= Competency porn =

Form of escapism

Competency porn, or competence porn, is a term describing media that portrays competency, qualification, intelligence, and other rigorous, capable qualities. Coined in 2009 by screenwriter John Rogers, it has often been used in coverage regarding television shows like The Pitt and The Diplomat and movies like Apollo 13.

== History and definition ==
The term "competence porn" was defined by John Rogers, the screenwriter of Leverage, in 2009 as "a shorthand way to talk about the very specific kind of satisfaction that we feel when watching folks competently handle complex situations using the kinds of specialized skills and expertise that we can all appreciate." While often used for television shows and movies, it has also been used to refer to YouTube videos and other online content.

In 2020, book critic Kimberly Chrisman-Campbell applied the term to romance fiction, pointing out that many novels involving "dating in the digital age" involve competence, or "the all-too-rare spectacle of mutual respect between two grown-ass adults at the top of their personal and professional games."

On January 13, 2026, Jada Yuan, writing for The Washington Post, shifted the term to "competency porn" and applied it to shows like The Pitt and Industry, arguing that it became a means of escapism in light of the incompetence seen in news events.
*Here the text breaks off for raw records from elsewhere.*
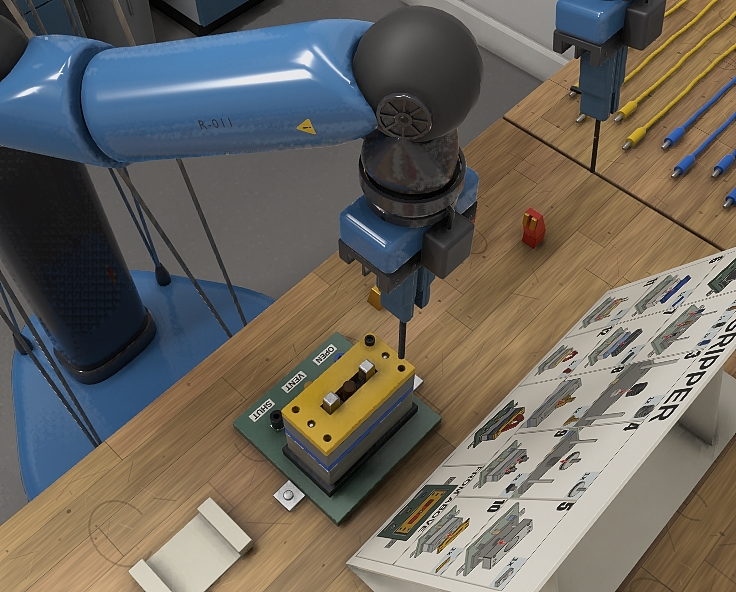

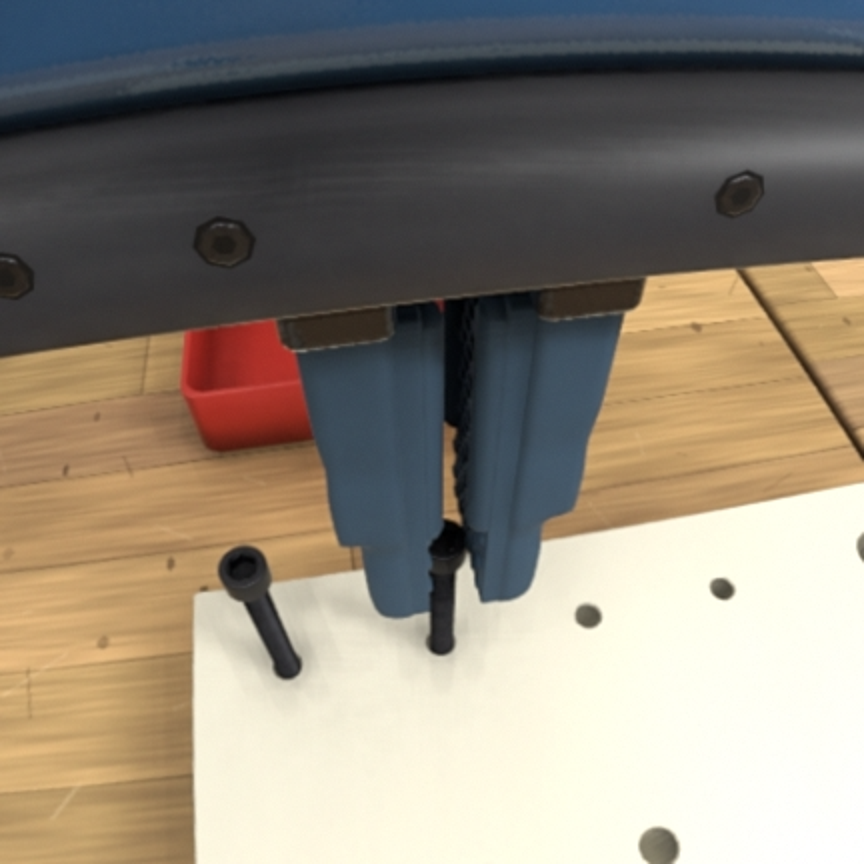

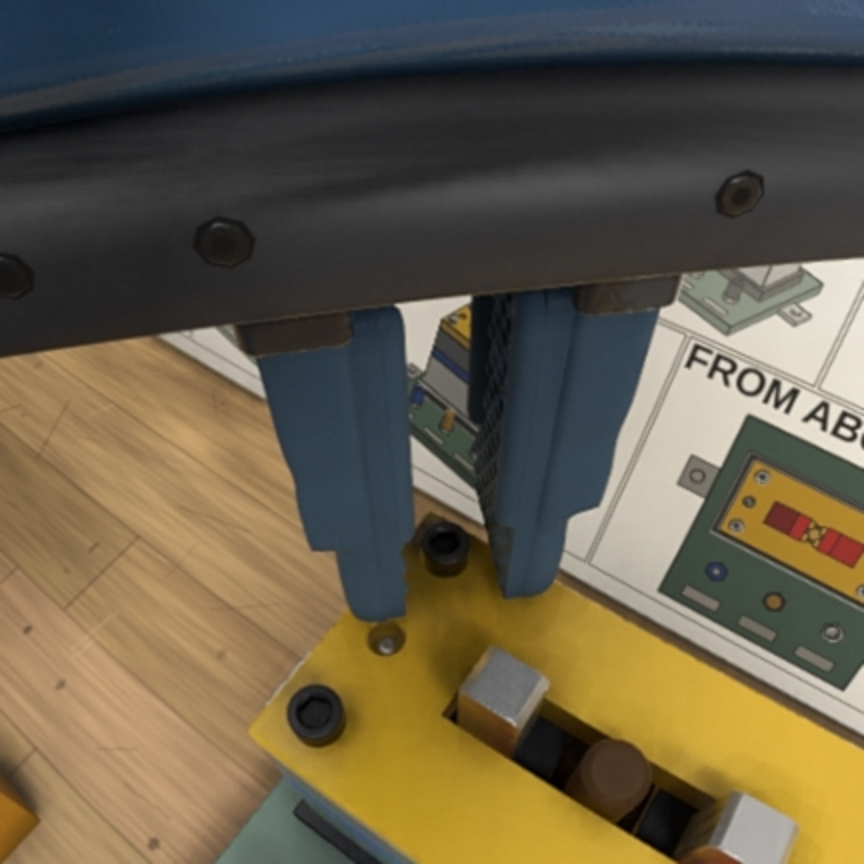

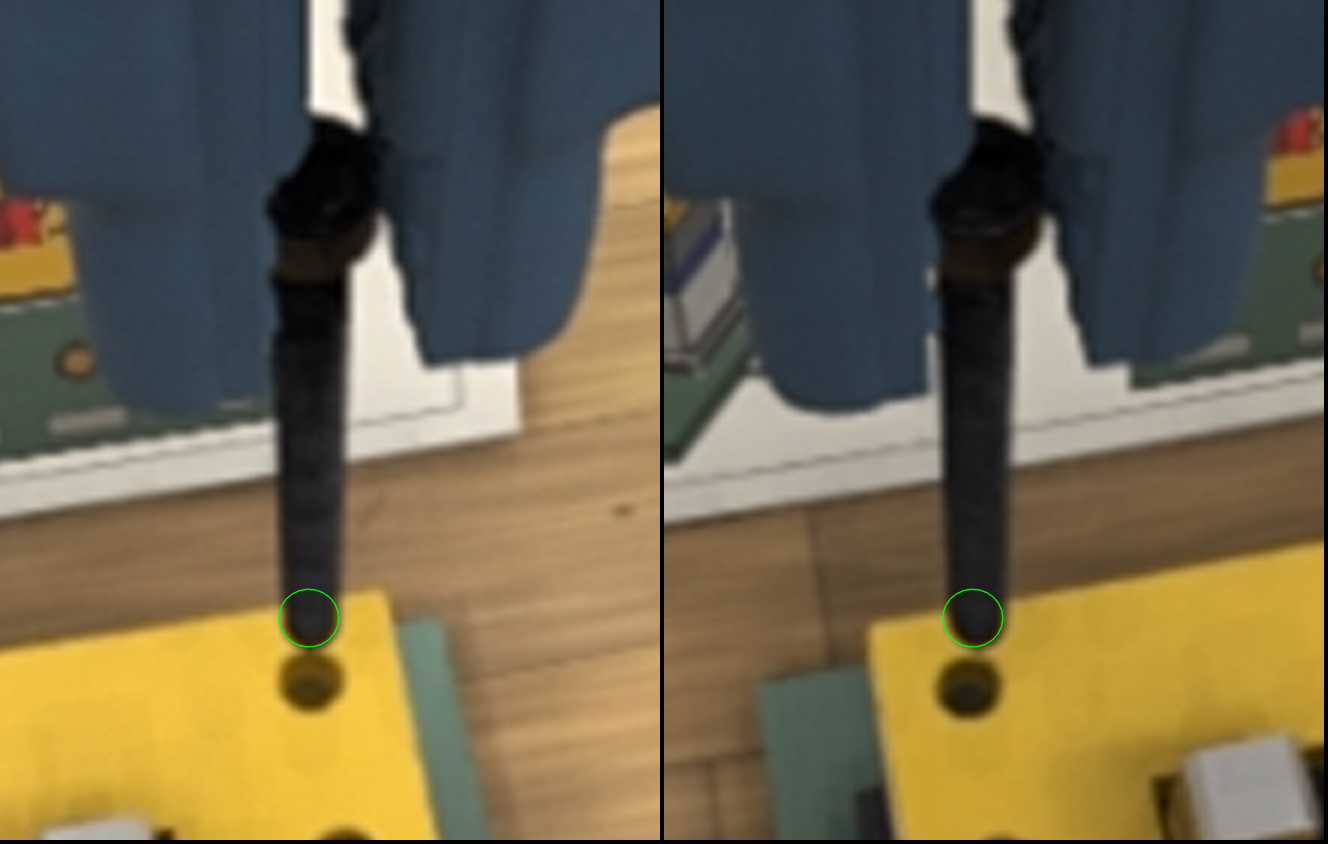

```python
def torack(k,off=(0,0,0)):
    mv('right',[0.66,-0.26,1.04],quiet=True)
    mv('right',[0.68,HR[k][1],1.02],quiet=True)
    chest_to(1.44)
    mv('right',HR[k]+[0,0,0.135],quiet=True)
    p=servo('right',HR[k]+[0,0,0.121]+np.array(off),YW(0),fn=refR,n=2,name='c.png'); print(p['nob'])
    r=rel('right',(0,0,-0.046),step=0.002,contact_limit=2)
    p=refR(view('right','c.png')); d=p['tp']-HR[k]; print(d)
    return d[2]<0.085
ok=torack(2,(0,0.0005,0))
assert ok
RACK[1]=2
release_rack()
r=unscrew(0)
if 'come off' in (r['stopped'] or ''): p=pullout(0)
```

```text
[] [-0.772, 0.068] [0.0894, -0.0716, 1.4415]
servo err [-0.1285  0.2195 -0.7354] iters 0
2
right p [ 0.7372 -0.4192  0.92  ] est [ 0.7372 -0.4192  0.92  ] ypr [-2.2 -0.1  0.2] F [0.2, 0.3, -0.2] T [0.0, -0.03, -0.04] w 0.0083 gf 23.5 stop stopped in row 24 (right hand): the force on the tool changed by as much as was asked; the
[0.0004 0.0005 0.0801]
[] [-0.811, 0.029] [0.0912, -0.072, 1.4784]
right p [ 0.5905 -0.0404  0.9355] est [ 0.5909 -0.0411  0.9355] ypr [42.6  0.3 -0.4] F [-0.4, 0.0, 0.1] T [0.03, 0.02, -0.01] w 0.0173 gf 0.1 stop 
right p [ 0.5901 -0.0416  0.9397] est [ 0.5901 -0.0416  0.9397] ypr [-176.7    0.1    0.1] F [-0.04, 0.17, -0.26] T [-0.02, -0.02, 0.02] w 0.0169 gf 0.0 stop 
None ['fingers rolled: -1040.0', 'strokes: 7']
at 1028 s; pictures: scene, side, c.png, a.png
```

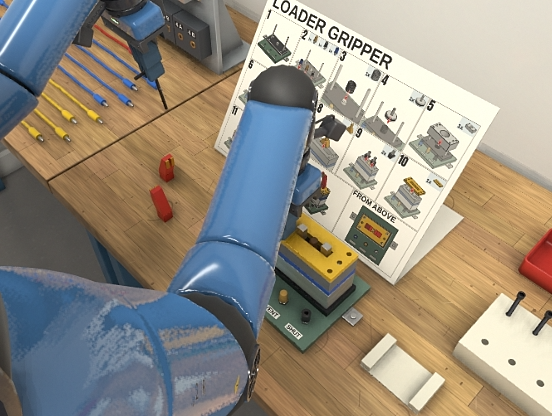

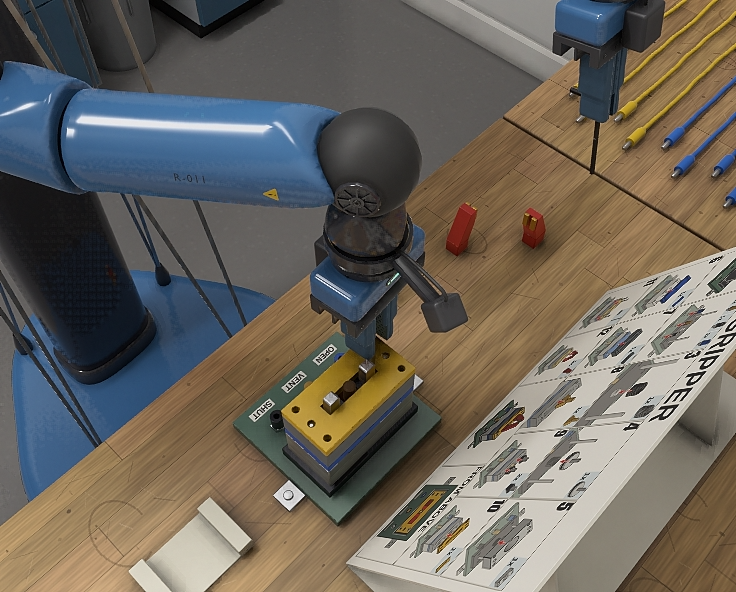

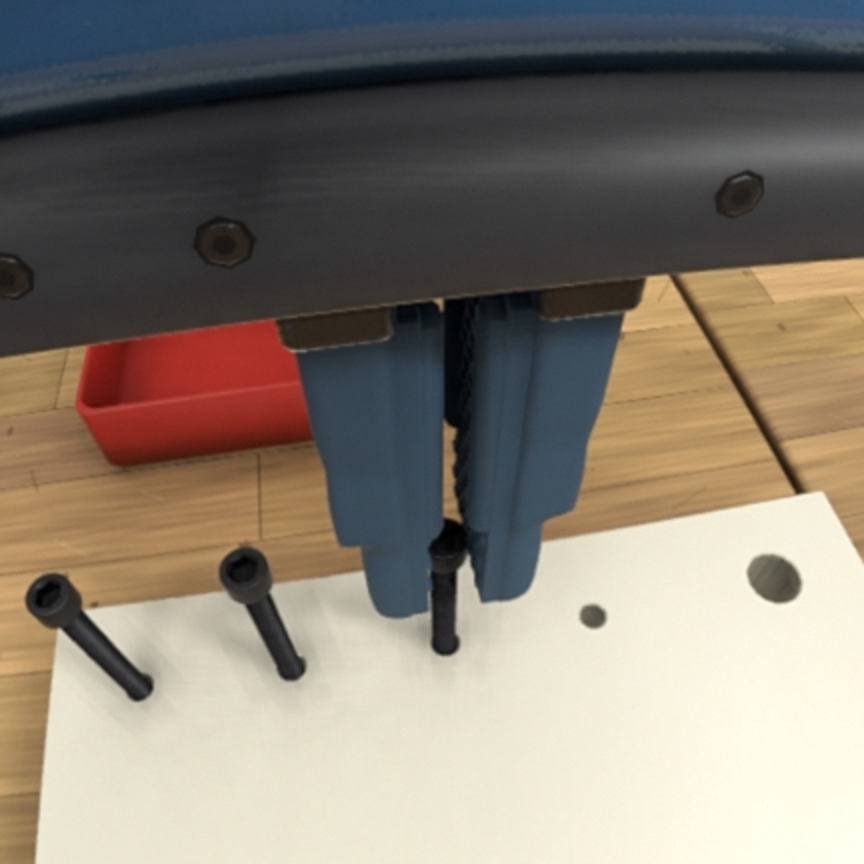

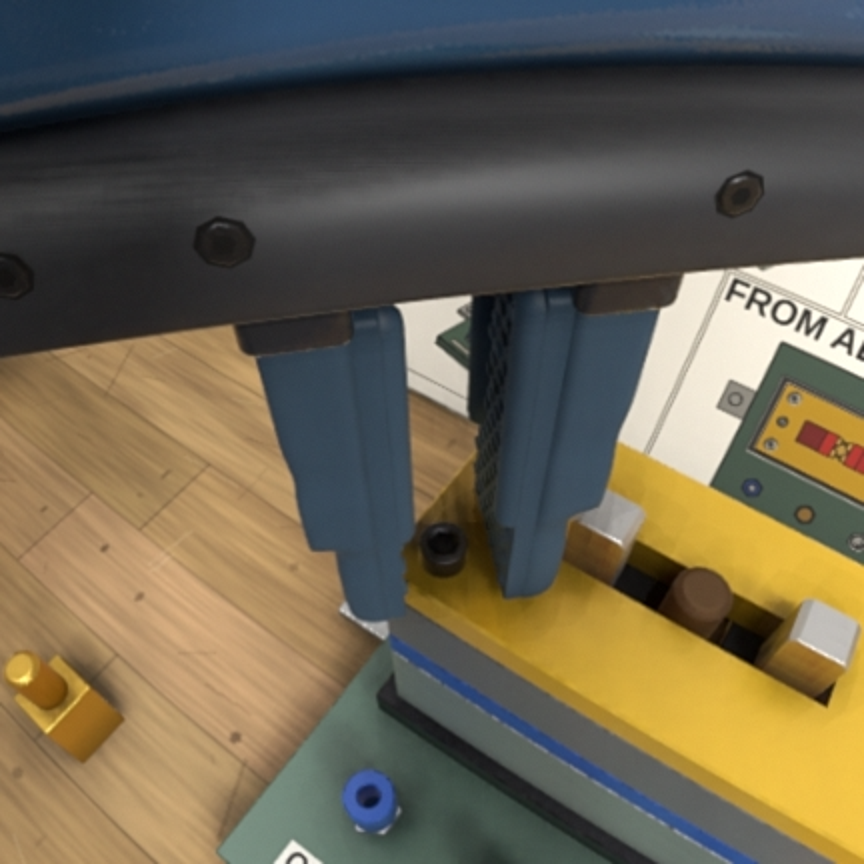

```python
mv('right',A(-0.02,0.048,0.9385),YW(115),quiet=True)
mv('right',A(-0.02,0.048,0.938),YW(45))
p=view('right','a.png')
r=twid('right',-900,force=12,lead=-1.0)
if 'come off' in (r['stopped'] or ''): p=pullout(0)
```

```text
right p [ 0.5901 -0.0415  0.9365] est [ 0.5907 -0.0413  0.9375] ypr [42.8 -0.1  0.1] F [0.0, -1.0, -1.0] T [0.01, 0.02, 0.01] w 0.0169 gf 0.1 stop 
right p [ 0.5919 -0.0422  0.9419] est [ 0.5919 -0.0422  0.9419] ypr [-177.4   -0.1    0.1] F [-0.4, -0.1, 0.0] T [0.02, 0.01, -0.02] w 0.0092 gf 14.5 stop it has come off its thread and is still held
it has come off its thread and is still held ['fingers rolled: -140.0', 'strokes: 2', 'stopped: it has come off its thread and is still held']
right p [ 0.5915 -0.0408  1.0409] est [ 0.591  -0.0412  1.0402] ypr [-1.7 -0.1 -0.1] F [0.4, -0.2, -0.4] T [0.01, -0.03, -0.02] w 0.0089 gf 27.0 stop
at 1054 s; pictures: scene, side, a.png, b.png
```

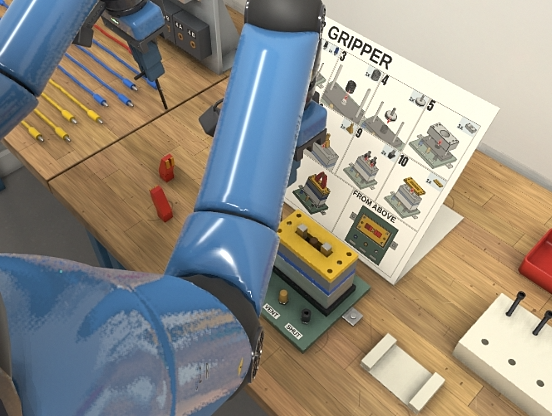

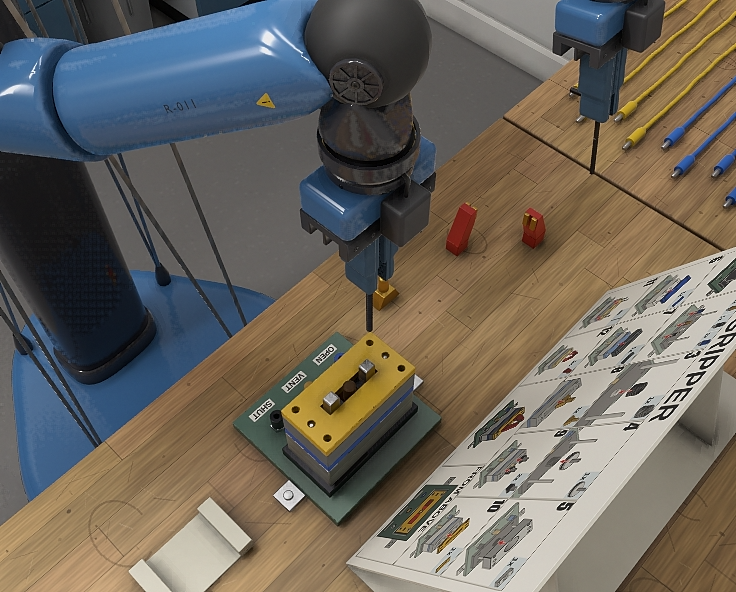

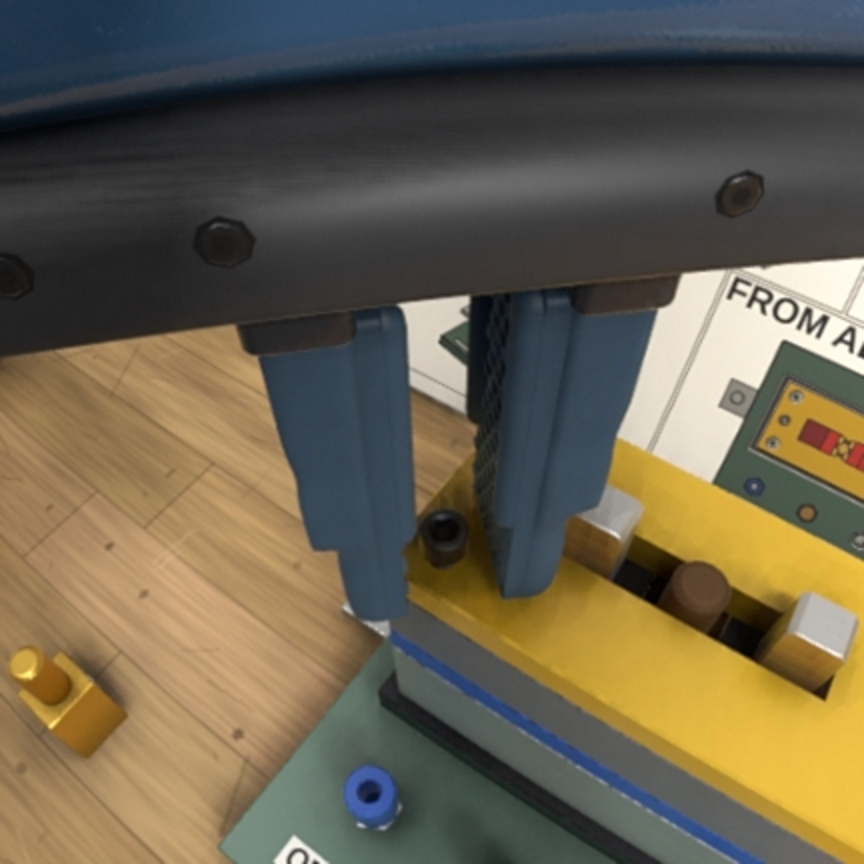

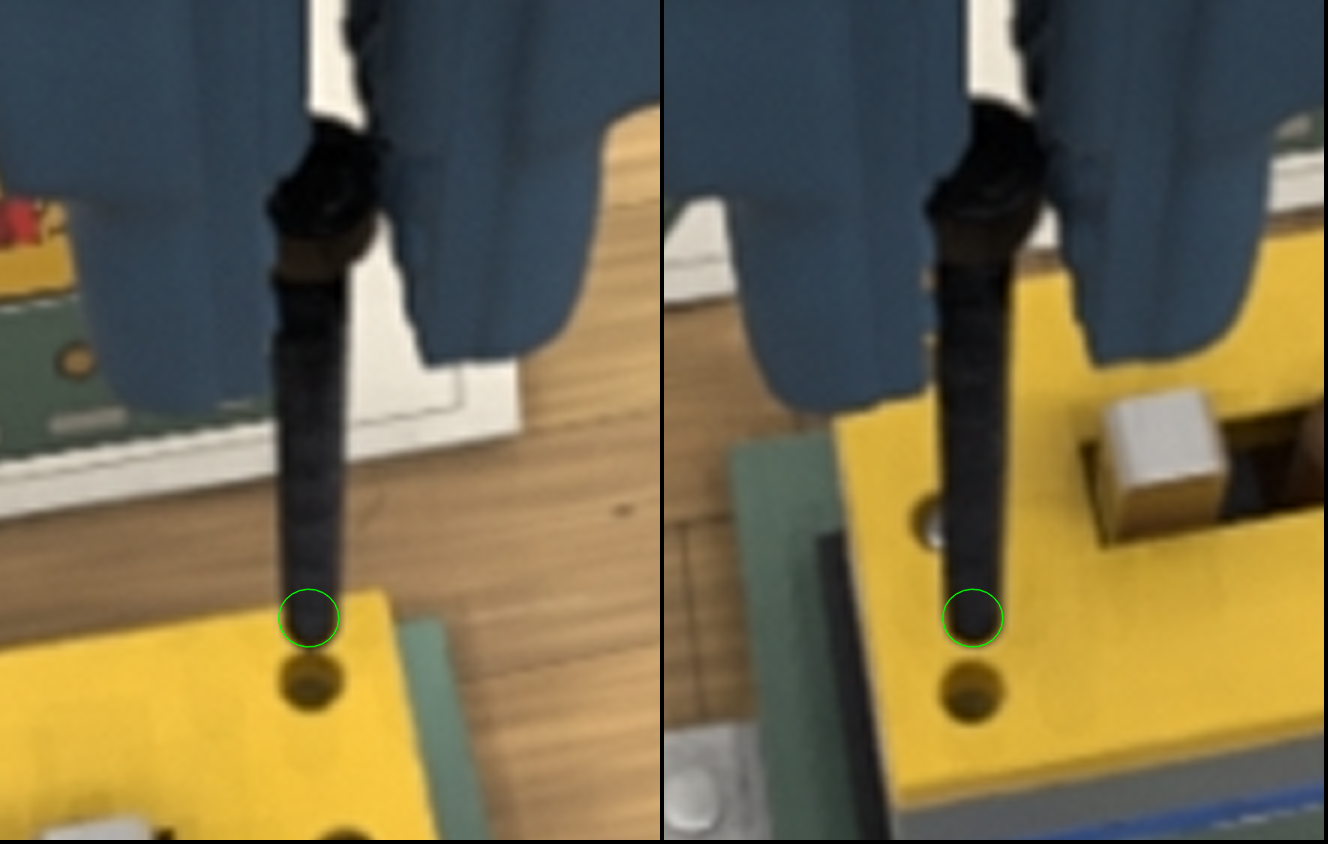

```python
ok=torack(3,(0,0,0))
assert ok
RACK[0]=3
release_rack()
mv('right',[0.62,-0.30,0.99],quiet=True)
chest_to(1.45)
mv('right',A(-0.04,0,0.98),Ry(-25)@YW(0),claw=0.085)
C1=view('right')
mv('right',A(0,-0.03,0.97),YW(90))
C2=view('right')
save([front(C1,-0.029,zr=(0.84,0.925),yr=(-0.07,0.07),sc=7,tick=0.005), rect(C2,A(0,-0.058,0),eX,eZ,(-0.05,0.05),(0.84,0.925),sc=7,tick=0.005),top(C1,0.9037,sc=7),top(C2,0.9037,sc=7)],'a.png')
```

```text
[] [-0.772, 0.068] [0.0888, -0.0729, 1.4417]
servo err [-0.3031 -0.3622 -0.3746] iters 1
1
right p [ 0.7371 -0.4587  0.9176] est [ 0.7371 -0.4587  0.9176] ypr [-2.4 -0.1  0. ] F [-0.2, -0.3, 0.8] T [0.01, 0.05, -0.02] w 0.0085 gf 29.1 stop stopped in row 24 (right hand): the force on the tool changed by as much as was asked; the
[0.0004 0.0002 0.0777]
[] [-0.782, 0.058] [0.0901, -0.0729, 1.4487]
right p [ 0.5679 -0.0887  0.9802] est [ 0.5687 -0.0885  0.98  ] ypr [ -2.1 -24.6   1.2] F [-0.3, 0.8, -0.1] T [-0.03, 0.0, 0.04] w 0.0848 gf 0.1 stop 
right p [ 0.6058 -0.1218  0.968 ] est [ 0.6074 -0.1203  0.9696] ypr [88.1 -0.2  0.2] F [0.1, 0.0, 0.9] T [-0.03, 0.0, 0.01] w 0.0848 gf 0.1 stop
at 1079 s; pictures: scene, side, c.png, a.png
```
On the same day, The Guardian did a Pass Notes installment on the term, stating that "In 2026, when it feels as though the world is moments away from any number of disasters, there is nothing hotter than watching someone do their job really, really well."

== Examples ==
In 2024, Lifehacker compiled a list of thirty movies and television shows that could be considered competence porn, including Ocean's Eleven, Moneyball, Star Trek, and The Prestige, among others.
In a 2025 interview with NPR, ER and The Pitt actor Noah Wyle used the term "competency porn" to describe The Pitt's focus on accurately portraying technical medical scenes rather than drama or spectacle:"One of the decisions we made early on was to not employ any soundtrack in the show... We're letting the sort of symphony of the sound of the procedures in the room be our cadence... And it's really less important the audience understands and more important that the audience sees that the doctors know what they're talking about. It's competency porn."In 2026, Yuan listed The Pitt, The Diplomat, Industry, Abbott Elementary, Star Trek: Starfleet Academy, Hijack, Pluribus, and Survivor as examples of competency porn.